The manifesto prefers the items on the left over those on the right — while still valuing both:

  • Individuals and interactions over processes and tools
  • Working software over comprehensive documentation
  • Customer collaboration over contract negotiation
  • Responding to change over following a plan

The 12 principles, grouped into 4 themes

Theme 1 — Value Delivery

How do Agile teams deliver highly valuable products?

  • Highest priority is to satisfy the customer through early and continuous delivery of valuable software.
  • Deliver working software frequently, from a couple of weeks to a couple of months.
  • Working software is the primary measure of progress.
  • Simplicity — the art of maximizing the amount of work not done — is essential.
  • Continuous attention to technical excellence and good design enhances agility.

Summary: Deliver fast to get feedback and mitigate time risk. Simplicity lets the team focus on what matters.

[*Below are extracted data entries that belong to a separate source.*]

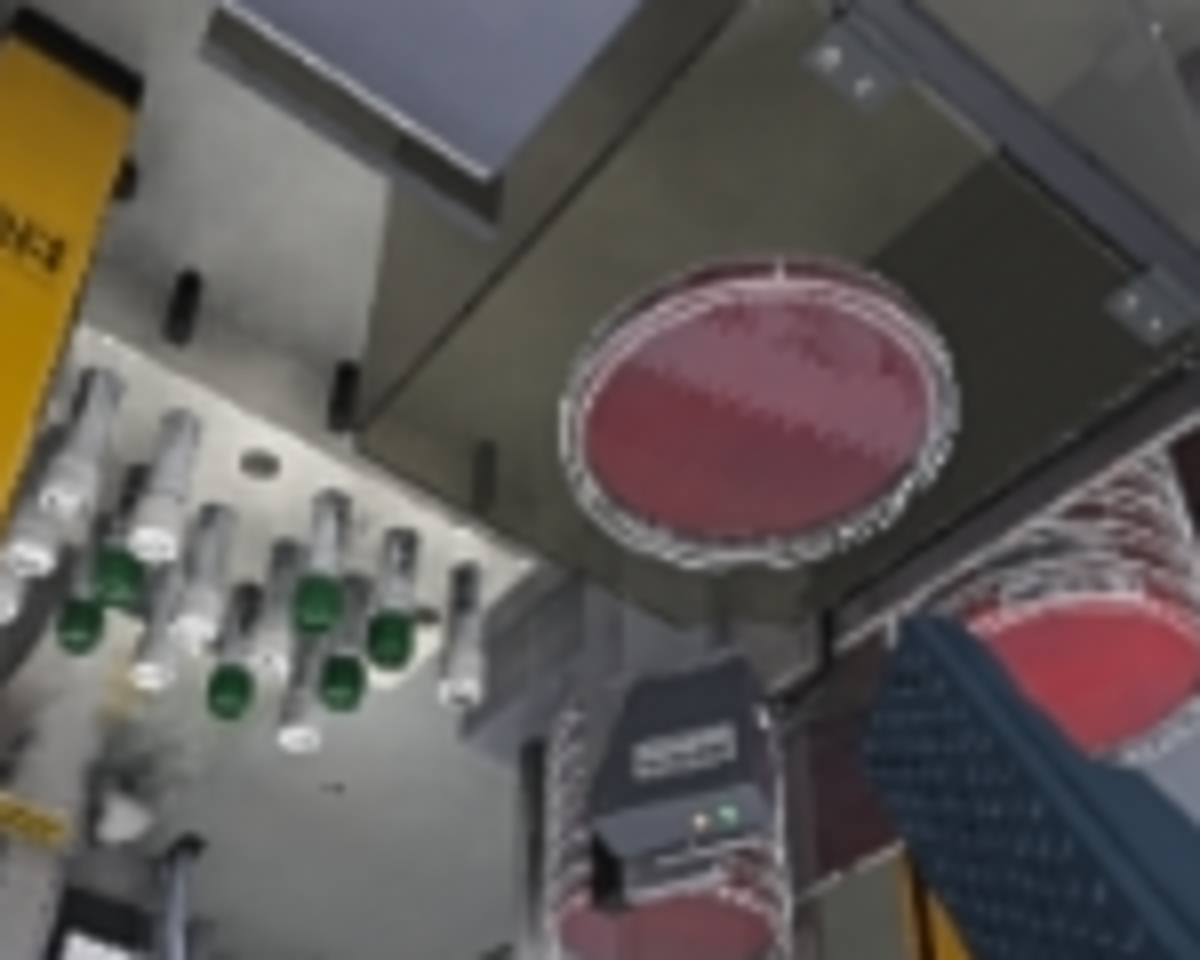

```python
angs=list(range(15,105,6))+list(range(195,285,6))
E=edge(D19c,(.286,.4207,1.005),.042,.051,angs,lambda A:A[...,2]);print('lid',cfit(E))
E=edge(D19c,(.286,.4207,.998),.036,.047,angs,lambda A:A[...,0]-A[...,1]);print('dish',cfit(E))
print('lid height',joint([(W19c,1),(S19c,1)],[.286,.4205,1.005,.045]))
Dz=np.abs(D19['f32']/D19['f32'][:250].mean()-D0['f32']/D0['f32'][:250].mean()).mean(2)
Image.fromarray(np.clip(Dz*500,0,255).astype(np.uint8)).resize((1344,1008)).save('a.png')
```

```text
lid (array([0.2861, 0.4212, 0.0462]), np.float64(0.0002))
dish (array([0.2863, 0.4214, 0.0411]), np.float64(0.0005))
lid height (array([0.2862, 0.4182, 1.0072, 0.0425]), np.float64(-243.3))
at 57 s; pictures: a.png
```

Theme 2 — Business Collaboration

How do Agile teams work with business partners?

  • Welcome changing requirements, even late in development. Agile processes harness change for the customer’s competitive advantage.
  • Business people and developers must work together daily throughout the project.

Summary: Constant collaboration with the business enables instant adjustment to new information.

Theme 3 — Team Dynamics and Culture

How does a team maintain the interpersonal dynamics that deliver value?

  • Build projects around motivated individuals. Give them the environment and support they need; trust them to get the job done.
  • Face-to-face conversation is the most efficient and effective way to convey information.
  • Agile processes promote sustainable development. Sponsors, developers, and users should maintain a constant pace indefinitely.
  • The best architectures, requirements, and designs emerge from self-organizing teams.

Summary: Make sure the team is motivated, trusted, resourced, and working at a sustainable pace.

Theme 4 — Retrospectives and Continuous Learning

How does the team continuously increase performance?

  • At regular intervals, the team reflects on how to become more effective, then tunes and adjusts its behavior accordingly.

Summary: Strive to continuously learn and adapt.

Questions for improvement:

  • How is the team doing?
  • Are the customers happy?
  • Are there processes or tools we could optimize?
  • Are we following the values?

Application

The manifesto is a reference for mindset, not procedure. When a team debates whether to follow a process strictly or bend it to serve a customer need, the values give the answer: the left-hand items take precedence.